U.S. Air Force Secretary Troy Meink said on Thursday that the Northrop Grumman LGM-35A Sentinel future intercontinental ballistic missile has consumed the most of his time than any program thus far in his two and a half weeks on the job.
Meink said this as the Air Force restructures the program after a Nunn-McCurdy cost breach announced in January last year.
Legislators have pointed to conflicting signals from the White House and the Air Force on nuclear deterrence, including $1.2 billion that the Air Force has shifted in fiscal 2025 funds from Sentinel–the majority to classified programs.
House Armed Services Committee Chairman Mike Rogers (R-Ala.) said at the start of a Thursday committee hearing on the Department of the Air Force budget that “the Air Force has taken $1.2 billion out of Sentinel funds and used them instead to meet other priorities in fiscal 2025.”
“I want to be very clear,” Rogers said. “The Sentinel program is vital to modernizing our triad and ensuring nuclear deterrence.
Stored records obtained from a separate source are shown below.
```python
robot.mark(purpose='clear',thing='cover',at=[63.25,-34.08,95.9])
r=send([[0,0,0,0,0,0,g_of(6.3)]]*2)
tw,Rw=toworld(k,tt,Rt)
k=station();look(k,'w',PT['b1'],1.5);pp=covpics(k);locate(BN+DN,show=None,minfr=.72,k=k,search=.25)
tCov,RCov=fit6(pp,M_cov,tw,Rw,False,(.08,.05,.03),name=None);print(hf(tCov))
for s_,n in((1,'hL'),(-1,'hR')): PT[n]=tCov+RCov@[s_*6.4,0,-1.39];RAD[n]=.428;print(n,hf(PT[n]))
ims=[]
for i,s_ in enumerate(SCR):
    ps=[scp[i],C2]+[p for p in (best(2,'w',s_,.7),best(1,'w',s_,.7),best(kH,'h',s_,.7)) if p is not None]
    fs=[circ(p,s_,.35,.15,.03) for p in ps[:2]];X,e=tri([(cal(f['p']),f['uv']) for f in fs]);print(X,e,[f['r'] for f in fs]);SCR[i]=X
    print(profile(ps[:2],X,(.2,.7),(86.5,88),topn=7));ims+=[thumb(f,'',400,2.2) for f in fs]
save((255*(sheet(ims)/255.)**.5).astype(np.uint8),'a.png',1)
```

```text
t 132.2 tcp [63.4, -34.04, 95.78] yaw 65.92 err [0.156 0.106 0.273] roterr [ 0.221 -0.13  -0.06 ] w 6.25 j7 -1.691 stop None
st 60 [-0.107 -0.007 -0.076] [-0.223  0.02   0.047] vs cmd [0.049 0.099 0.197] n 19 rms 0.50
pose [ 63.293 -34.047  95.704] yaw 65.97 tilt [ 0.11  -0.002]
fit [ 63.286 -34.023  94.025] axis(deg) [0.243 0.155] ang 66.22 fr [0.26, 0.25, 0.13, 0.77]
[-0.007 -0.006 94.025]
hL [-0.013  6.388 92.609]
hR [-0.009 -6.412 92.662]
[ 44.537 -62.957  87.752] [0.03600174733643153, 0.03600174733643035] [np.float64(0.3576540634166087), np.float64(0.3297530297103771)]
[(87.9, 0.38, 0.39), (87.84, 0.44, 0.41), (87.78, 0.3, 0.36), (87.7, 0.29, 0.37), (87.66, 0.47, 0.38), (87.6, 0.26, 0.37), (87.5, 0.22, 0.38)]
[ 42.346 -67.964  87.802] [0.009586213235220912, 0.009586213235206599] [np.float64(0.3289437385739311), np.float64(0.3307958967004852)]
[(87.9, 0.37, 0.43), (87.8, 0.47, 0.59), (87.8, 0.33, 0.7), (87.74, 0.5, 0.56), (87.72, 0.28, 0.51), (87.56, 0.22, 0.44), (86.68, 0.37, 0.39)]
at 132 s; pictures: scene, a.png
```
Senior Air Force leaders have made frequent statements agreeing that the service must prioritize nuclear deterrence. It’s time to start walking the walk.”
Top defense officials have kept up the decades-long drumbeat of the need for a nuclear triad, but President Trump said in February he planned to hold talks with Chinese President Xi Jinping and Russian President Vladimir Putin that would focus on reducing their conventional and nuclear arsenals, as the U.S. has “no need” to build new nuclear weapons.
On the air leg of the triad, Air Force Chief of Staff Gen. Dave Allvin said that he is to meet with Air Force Gen. Anthony Cotton, the head of U.S. Strategic Command, next Tuesday–in part to review a production rate increase for the Northrop Grumman B-21 Raider stealth bomber to permit the Air Force to go beyond the 100 B-21s planned, possibly up to 145.